Since Pam had eaten little all day, her stomach almost ached with hunger now that the cart reminded her of food. She picked up roast beef and forced herself to sit on an empty cot and eat it. Her stomach seemed to have settled, and she had no problem swallowing the food. Though the room had been cleaned, the air still smelled tainted with the combined odors of rot and disinfectant. The food still seemed to drop into her stomach like a weighted lump, but she did not believe she was ill. Every bite just seemed to remind her of the way those things would gnaw into human flesh, and that thought made her wonder if eating animal flesh was so different. After the sandwich had been reduced to crumbs, she opened a small can of orange juice and washed it down.

She had no way to know the time, or how many hours she had been in this room. Somehow Pam had entirely forgotten that she had slipped her cell phone in her pocket back in the lab. Besides using her phone for checking the time, she had no use for it now. There was nobody she could think to call at the moment anyway. She hardly thought it would be a good idea to concern her parents just now. The only window was the small one on the door, and that only showed a tiny section of the lighted hallway.

Her body had been charged with adrenaline most of the day, but now, against her will, she felt the need to close her eyes for a moment. And yet, she was locked in this room with six new infected people. None of them were restrained. She started to drift off, but then kept waking herself up with a start. Gruesome images flooded her mind, and she was barely certain if they were memories or fragments of dreams.

Still the presence of the armed guards reassured her. They looked fresh and alert. Each one met her glance with the same suspicion they showered on the other patients.

Incredibly, as Pam allowed herself to sit back on the bed, she noticed that each one of the other patients had sunk back on the cots and seemed to fall asleep. Only Pamela kept fighting the urge. She sank back onto the hard pillow and allowed herself to close her eyes, but she kept her fist clenched hard. This was an old trick she had learned to keep herself from falling asleep when she needed to close her eyes for a moment during her studies. The trick finally failed. Pamela woke with a start to find the room dim and most occupants snoring.

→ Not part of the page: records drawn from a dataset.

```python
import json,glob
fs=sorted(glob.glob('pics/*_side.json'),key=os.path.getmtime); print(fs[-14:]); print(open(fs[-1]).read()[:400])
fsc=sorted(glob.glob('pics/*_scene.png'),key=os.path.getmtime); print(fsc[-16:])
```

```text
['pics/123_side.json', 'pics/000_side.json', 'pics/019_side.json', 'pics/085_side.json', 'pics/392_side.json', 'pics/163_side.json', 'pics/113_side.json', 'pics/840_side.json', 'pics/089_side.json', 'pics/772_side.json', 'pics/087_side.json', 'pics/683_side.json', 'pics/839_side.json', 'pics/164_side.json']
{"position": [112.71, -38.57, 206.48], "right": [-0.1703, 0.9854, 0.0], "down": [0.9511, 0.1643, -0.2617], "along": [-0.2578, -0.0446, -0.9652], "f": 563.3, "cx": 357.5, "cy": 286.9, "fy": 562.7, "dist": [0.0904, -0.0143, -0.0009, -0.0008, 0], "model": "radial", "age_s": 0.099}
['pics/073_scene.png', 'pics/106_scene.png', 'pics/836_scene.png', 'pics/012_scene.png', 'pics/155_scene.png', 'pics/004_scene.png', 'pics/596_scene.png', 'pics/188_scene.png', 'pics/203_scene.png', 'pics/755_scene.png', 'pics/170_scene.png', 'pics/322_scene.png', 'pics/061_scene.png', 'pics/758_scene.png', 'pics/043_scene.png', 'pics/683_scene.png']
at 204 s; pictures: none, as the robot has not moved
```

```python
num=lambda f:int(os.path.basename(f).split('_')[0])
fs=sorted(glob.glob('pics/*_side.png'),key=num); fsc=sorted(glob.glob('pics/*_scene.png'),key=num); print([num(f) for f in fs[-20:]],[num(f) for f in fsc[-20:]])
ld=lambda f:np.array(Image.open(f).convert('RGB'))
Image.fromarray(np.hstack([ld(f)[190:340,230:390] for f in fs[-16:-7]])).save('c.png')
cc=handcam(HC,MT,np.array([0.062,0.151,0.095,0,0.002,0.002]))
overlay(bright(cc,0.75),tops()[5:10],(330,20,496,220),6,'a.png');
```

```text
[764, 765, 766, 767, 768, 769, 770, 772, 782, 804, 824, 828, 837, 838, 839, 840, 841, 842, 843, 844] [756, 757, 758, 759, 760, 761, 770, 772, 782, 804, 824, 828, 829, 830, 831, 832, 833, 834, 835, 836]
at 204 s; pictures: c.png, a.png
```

She heard low voices emanating from the small office. That room’s door had been closed, but the small reception window had been left open a crack. Perhaps the office’s occupants wanted to be sure they heard what went on in the ward room, but it also allowed their voices to echo out. As Pam turned her head, she noticed that Dr. Lincoln’s cot had been rolled away. She wanted to sit up so she could see if he was still in the room, but some kept instinct kept her still.

“We need to clean this room out,” Captain Crawford said. “We have enough subjects contained in the brig, and these infected people are just accidents waiting to happen.”